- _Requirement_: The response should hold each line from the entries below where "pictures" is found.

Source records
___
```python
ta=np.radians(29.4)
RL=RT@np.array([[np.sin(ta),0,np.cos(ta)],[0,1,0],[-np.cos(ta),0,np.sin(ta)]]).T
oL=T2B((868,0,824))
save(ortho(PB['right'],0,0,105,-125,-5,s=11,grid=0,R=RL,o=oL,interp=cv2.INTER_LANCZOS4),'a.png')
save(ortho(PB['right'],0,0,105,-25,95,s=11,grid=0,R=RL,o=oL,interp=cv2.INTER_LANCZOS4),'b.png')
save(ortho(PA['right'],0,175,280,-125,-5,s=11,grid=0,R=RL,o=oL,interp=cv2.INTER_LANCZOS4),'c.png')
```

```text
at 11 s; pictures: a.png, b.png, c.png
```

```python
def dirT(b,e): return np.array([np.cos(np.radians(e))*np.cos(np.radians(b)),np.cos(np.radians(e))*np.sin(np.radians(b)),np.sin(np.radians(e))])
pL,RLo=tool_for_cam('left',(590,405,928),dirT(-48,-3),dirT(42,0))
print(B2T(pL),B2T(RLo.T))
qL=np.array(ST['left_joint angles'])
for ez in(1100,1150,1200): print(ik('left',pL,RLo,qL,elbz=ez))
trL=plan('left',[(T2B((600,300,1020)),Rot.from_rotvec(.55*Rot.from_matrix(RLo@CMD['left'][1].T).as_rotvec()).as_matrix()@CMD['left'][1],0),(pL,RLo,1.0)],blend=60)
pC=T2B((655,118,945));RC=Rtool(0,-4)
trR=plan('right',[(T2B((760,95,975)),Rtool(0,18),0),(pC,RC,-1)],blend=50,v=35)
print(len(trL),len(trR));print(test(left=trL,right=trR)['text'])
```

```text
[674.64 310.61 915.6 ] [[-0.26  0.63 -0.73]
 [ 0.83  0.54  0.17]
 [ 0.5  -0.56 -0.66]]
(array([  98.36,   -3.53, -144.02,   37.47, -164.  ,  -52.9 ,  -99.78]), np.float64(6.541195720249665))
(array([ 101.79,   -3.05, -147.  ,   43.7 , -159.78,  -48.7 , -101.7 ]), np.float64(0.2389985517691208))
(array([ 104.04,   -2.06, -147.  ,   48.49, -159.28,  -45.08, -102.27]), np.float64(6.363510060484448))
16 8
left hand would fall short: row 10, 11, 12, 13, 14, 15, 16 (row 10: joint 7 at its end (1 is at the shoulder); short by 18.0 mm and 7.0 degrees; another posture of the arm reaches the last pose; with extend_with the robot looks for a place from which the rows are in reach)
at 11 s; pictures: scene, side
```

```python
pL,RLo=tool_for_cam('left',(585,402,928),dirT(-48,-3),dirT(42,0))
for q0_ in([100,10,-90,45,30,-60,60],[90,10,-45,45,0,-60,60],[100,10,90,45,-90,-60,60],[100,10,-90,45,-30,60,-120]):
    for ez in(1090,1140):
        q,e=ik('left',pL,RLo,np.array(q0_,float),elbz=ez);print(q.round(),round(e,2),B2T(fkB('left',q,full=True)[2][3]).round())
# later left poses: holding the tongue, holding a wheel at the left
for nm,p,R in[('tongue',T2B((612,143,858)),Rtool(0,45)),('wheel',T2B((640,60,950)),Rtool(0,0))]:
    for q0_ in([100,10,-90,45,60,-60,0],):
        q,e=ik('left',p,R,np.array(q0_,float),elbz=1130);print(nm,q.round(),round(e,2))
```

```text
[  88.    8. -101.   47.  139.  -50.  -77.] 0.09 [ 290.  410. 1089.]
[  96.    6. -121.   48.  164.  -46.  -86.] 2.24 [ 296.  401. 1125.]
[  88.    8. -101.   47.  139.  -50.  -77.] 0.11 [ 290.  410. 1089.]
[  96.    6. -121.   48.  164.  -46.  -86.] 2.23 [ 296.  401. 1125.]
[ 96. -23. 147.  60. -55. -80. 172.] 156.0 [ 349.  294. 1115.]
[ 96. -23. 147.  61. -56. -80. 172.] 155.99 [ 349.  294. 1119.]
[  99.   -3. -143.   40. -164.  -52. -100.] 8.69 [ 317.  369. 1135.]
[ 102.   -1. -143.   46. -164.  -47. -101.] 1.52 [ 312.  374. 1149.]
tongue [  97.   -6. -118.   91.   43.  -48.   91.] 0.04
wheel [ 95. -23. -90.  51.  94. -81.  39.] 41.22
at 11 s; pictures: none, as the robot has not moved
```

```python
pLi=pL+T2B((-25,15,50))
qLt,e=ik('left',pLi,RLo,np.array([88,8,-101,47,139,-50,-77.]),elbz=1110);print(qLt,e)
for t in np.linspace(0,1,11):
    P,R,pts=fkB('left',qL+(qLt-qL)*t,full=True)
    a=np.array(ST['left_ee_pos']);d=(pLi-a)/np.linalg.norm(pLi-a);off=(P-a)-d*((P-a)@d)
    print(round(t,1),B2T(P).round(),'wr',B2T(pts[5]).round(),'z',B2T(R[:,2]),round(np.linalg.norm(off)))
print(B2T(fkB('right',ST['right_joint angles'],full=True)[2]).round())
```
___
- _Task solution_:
at 11 s; pictures: a.png, b.png, c.png
at 11 s; pictures: scene, side
at 11 s; pictures: none, as the robot has not moved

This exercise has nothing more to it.